This argument is without merit.
C. Whether a Quorum Existed
In its third argument, respondent contends that the SPC
lacked the authority to make its decision because a quorum of
its members was not present. We disagree.
Of the nine members of the SPC, seven were present when
petitioner’s case was heard. Once the session of the SPC had
opened, those with conflicts were asked to recuse themselves;
two did so, leaving five remaining SPC members. Respondent
contends that five members did not constitute a quorum, and that
the SPC lacked authority to rule on petitioner’s case.
At the time of petitioner’s case, the SPC required a quorum
of six in order to hear cases. N.C. Gen. Stat. § 126-2(f)
(2011).1 The term “quorum” is not defined in Chapter 126 of the
North Carolina General Statutes.

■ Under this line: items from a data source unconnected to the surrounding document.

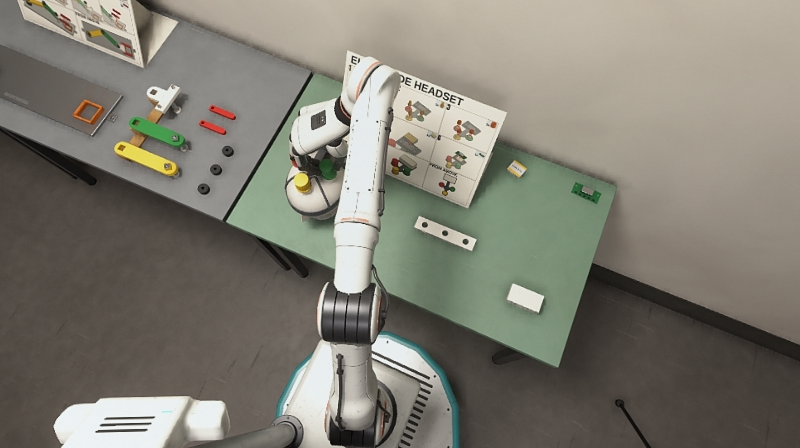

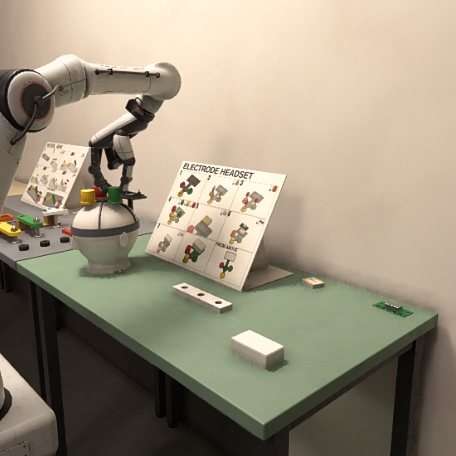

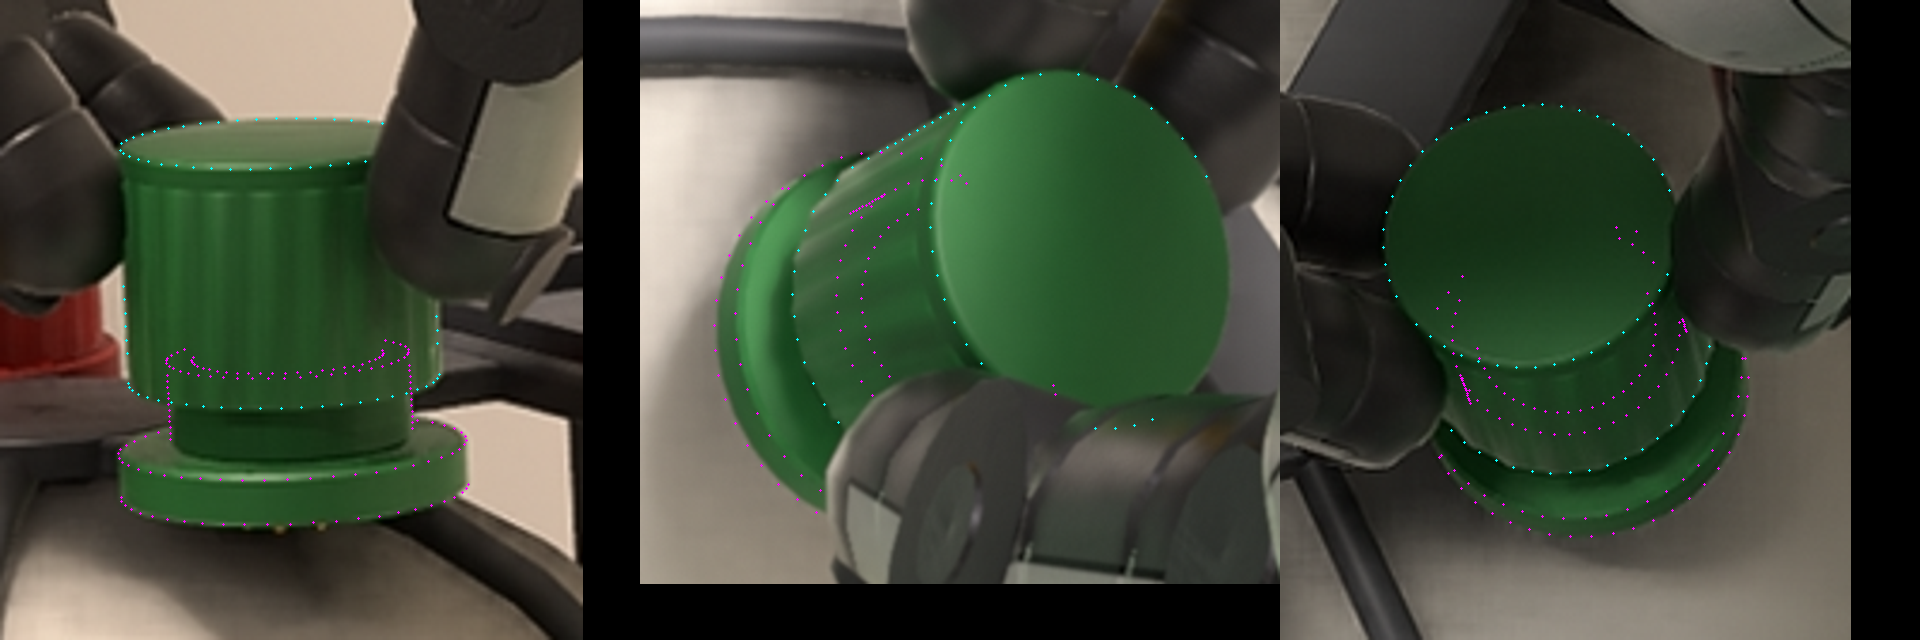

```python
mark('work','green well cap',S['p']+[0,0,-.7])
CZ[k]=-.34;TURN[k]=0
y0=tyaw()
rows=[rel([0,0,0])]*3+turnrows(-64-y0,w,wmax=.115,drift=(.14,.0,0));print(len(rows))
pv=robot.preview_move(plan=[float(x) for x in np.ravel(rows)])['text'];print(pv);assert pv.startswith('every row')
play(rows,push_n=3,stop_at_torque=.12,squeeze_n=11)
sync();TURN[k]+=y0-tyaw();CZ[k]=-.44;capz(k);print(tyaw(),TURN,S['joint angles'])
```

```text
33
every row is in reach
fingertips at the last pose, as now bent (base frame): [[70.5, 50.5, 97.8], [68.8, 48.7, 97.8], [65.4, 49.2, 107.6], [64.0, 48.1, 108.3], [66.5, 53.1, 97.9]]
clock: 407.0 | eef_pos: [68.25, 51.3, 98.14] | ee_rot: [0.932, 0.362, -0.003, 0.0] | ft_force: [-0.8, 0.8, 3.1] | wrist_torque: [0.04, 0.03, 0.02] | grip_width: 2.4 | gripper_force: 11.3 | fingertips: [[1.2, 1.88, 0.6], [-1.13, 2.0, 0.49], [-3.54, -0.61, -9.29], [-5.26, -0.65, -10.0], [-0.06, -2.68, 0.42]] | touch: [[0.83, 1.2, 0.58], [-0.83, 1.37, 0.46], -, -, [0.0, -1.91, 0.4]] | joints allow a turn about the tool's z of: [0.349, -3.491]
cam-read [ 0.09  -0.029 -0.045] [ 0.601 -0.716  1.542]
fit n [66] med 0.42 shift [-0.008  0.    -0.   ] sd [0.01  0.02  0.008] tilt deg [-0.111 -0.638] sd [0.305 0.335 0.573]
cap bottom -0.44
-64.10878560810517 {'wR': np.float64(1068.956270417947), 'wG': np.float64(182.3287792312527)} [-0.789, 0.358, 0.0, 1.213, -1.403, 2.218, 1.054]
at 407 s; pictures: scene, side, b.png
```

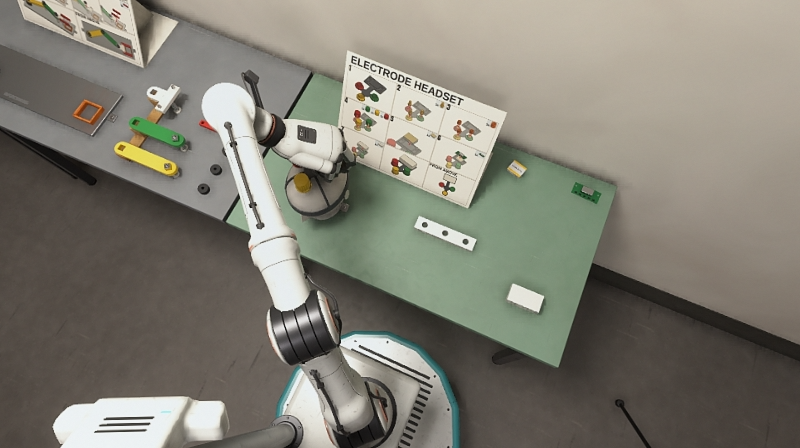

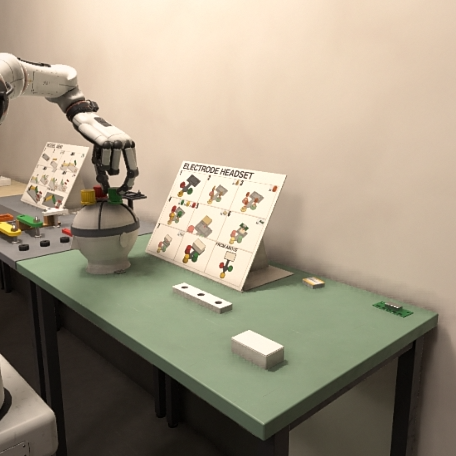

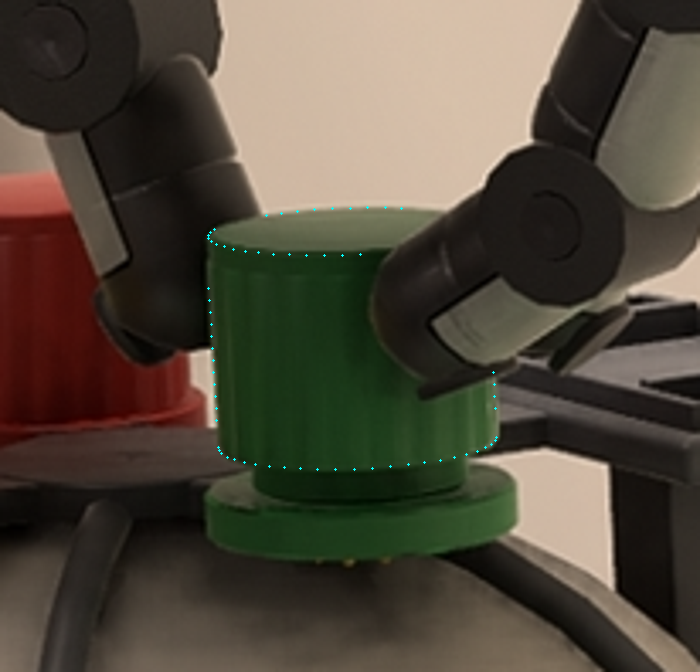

Black’s Law Dictionary defines
a quorum as “[t]he minimum number of members . . . who must be
present for a deliberative assembly to legally transact
1
In August of 2013, N.C. Gen. Stat. § 126-2(f) was amended to
read “Five members of the Commission shall constitute a quorum.”
N.C. Gen. Stat. § 126-2(f) (2013). However, at the time of
petitioner’s hearing before the SPC, the statute required six
members to constitute a quorum.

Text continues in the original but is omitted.